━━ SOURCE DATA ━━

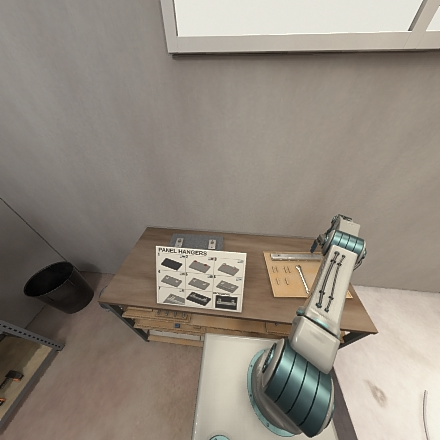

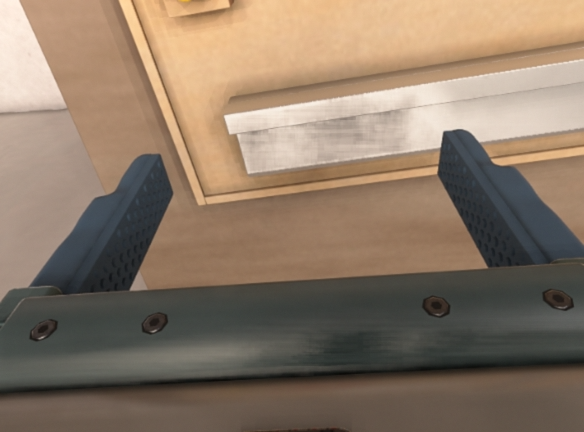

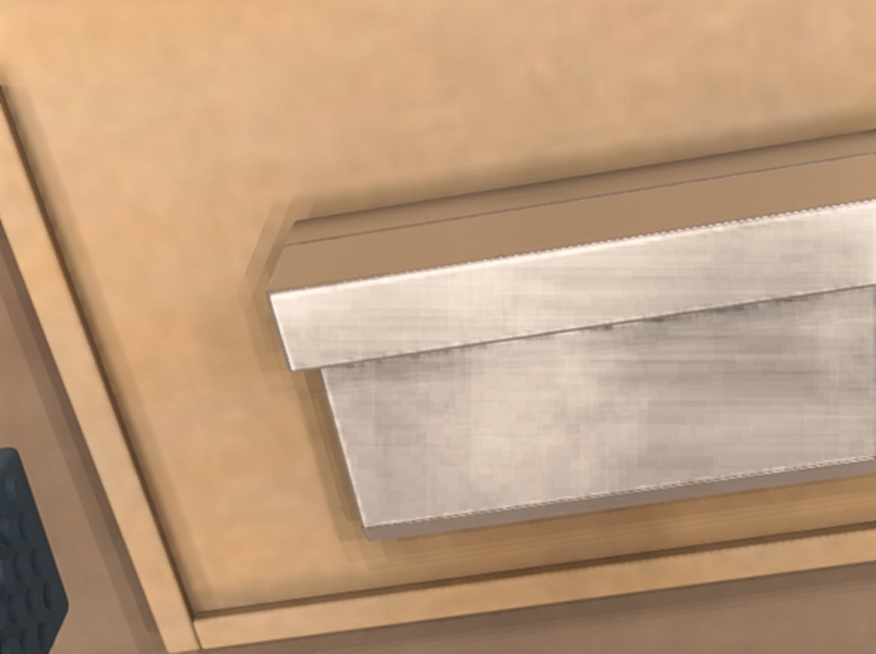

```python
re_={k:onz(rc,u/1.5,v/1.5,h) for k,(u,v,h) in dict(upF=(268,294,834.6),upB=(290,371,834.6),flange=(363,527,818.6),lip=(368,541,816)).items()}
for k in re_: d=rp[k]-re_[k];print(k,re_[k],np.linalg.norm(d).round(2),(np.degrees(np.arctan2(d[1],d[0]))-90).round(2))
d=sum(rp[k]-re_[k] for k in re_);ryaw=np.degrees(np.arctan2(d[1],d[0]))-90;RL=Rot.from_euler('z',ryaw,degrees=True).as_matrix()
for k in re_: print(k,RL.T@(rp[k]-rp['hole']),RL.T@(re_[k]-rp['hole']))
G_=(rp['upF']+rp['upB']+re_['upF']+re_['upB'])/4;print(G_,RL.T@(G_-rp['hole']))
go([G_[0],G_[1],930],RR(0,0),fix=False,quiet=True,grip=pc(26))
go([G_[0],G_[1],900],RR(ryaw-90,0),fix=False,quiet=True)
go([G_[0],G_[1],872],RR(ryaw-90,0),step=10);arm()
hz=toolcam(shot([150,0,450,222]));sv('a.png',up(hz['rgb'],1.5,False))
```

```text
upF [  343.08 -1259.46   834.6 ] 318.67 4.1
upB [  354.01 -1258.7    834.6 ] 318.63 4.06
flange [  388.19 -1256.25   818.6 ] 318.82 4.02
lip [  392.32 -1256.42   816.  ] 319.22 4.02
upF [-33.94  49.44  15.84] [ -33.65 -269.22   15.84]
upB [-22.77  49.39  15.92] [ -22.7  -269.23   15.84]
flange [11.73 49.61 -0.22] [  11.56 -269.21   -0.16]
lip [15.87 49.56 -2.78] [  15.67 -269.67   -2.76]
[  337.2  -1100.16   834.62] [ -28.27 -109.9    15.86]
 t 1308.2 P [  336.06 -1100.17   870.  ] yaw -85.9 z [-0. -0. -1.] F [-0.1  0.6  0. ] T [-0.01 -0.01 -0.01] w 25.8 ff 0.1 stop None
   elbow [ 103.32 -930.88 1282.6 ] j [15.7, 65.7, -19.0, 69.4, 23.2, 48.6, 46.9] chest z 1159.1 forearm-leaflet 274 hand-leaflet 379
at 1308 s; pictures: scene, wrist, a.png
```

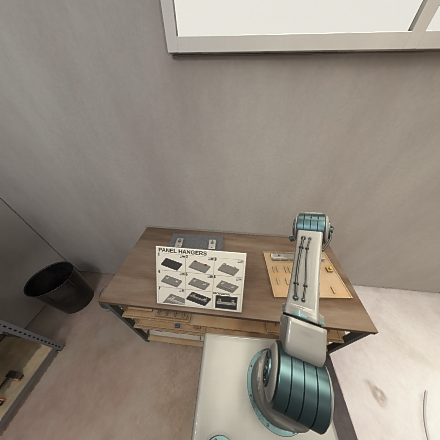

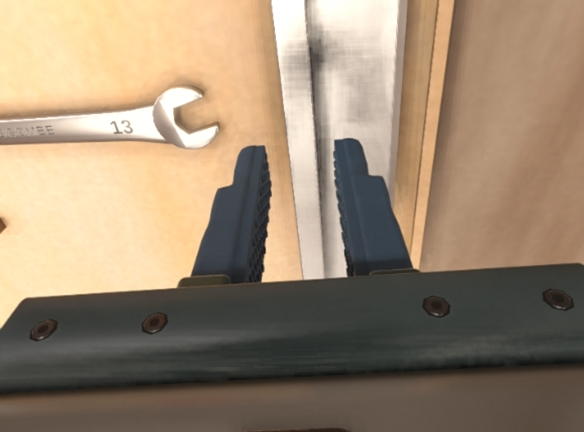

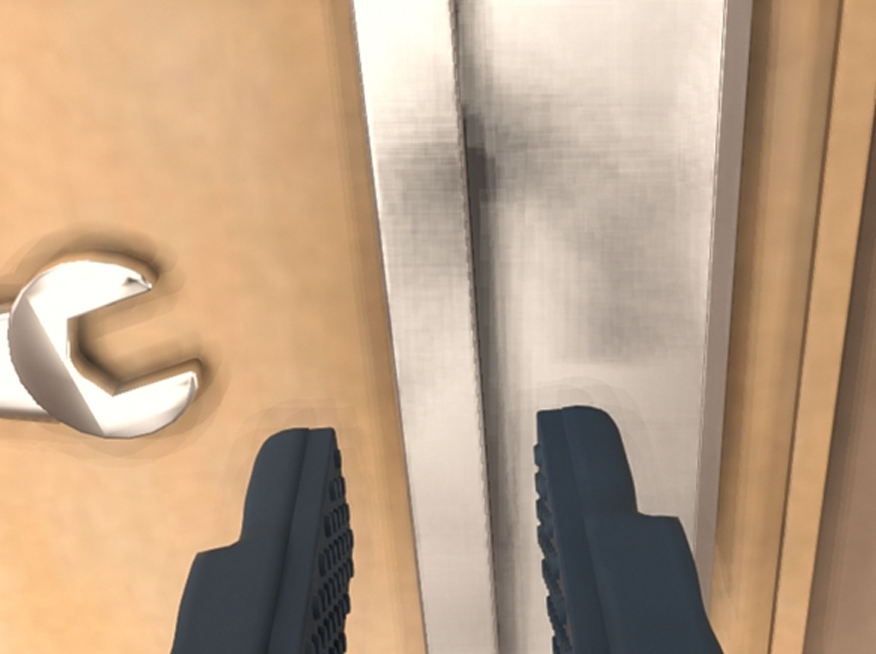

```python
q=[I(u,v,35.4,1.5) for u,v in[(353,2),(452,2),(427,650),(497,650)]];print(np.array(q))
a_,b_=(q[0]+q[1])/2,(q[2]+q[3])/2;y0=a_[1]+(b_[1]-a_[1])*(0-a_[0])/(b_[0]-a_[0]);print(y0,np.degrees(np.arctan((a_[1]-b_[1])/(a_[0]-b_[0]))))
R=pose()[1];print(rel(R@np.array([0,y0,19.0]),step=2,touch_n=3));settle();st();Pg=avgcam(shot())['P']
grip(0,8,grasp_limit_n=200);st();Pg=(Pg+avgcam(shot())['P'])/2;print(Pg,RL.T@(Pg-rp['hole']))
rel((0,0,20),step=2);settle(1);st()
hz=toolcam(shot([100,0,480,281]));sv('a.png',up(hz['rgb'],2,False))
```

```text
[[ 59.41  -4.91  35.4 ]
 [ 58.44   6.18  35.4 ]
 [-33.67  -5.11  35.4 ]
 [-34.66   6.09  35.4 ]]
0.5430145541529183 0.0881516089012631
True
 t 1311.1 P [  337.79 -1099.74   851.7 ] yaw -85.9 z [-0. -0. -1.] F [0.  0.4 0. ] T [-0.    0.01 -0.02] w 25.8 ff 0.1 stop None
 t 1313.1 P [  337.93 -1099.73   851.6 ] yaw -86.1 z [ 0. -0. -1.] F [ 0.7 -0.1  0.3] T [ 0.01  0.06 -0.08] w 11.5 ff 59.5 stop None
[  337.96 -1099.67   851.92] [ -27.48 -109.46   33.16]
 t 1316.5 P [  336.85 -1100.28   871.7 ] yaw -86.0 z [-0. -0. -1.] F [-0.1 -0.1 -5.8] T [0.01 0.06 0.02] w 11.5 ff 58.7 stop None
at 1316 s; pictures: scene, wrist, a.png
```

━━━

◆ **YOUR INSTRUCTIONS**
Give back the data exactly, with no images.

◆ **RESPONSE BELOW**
```python
re_={k:onz(rc,u/1.5,v/1.5,h) for k,(u,v,h) in dict(upF=(268,294,834.6),upB=(290,371,834.6),flange=(363,527,818.6),lip=(368,541,816)).items()}
for k in re_: d=rp[k]-re_[k];print(k,re_[k],np.linalg.norm(d).round(2),(np.degrees(np.arctan2(d[1],d[0]))-90).round(2))
d=sum(rp[k]-re_[k] for k in re_);ryaw=np.degrees(np.arctan2(d[1],d[0]))-90;RL=Rot.from_euler('z',ryaw,degrees=True).as_matrix()
for k in re_: print(k,RL.T@(rp[k]-rp['hole']),RL.T@(re_[k]-rp['hole']))
G_=(rp['upF']+rp['upB']+re_['upF']+re_['upB'])/4;print(G_,RL.T@(G_-rp['hole']))
go([G_[0],G_[1],930],RR(0,0),fix=False,quiet=True,grip=pc(26))
go([G_[0],G_[1],900],RR(ryaw-90,0),fix=False,quiet=True)
go([G_[0],G_[1],872],RR(ryaw-90,0),step=10);arm()
hz=toolcam(shot([150,0,450,222]));sv('a.png',up(hz['rgb'],1.5,False))
```

```text
upF [  343.08 -1259.46   834.6 ] 318.67 4.1
upB [  354.01 -1258.7    834.6 ] 318.63 4.06
flange [  388.19 -1256.25   818.6 ] 318.82 4.02
lip [  392.32 -1256.42   816.  ] 319.22 4.02
upF [-33.94  49.44  15.84] [ -33.65 -269.22   15.84]
upB [-22.77  49.39  15.92] [ -22.7  -269.23   15.84]
flange [11.73 49.61 -0.22] [  11.56 -269.21   -0.16]
lip [15.87 49.56 -2.78] [  15.67 -269.67   -2.76]
[  337.2  -1100.16   834.62] [ -28.27 -109.9    15.86]
 t 1308.2 P [  336.06 -1100.17   870.  ] yaw -85.9 z [-0. -0. -1.] F [-0.1  0.6  0. ] T [-0.01 -0.01 -0.01] w 25.8 ff 0.1 stop None
   elbow [ 103.32 -930.88 1282.6 ] j [15.7, 65.7, -19.0, 69.4, 23.2, 48.6, 46.9] chest z 1159.1 forearm-leaflet 274 hand-leaflet 379
at 1308 s; pictures: scene, wrist, a.png
```




```python
q=[I(u,v,35.4,1.5) for u,v in[(353,2),(452,2),(427,650),(497,650)]];print(np.array(q))
a_,b_=(q[0]+q[1])/2,(q[2]+q[3])/2;y0=a_[1]+(b_[1]-a_[1])*(0-a_[0])/(b_[0]-a_[0]);print(y0,np.degrees(np.arctan((a_[1]-b_[1])/(a_[0]-b_[0]))))
R=pose()[1];print(rel(R@np.array([0,y0,19.0]),step=2,touch_n=3));settle();st();Pg=avgcam(shot())['P']
grip(0,8,grasp_limit_n=200);st();Pg=(Pg+avgcam(shot())['P'])/2;print(Pg,RL.T@(Pg-rp['hole']))
rel((0,0,20),step=2);settle(1);st()
hz=toolcam(shot([100,0,480,281]));sv('a.png',up(hz['rgb'],2,False))
```

```text
[[ 59.41  -4.91  35.4 ]
 [ 58.44   6.18  35.4 ]
 [-33.67  -5.11  35.4 ]
 [-34.66   6.09  35.4 ]]
0.5430145541529183 0.0881516089012631
True
 t 1311.1 P [  337.79 -1099.74   851.7 ] yaw -85.9 z [-0. -0. -1.] F [0.  0.4 0. ] T [-0.    0.01 -0.02] w 25.8 ff 0.1 stop None
 t 1313.1 P [  337.93 -1099.73   851.6 ] yaw -86.1 z [ 0. -0. -1.] F [ 0.7 -0.1  0.3] T [ 0.01  0.06 -0.08] w 11.5 ff 59.5 stop None
[  337.96 -1099.67   851.92] [ -27.48 -109.46   33.16]
 t 1316.5 P [  336.85 -1100.28   871.7 ] yaw -86.0 z [-0. -0. -1.] F [-0.1 -0.1 -5.8] T [0.01 0.06 0.02] w 11.5 ff 58.7 stop None
at 1316 s; pictures: scene, wrist, a.png
```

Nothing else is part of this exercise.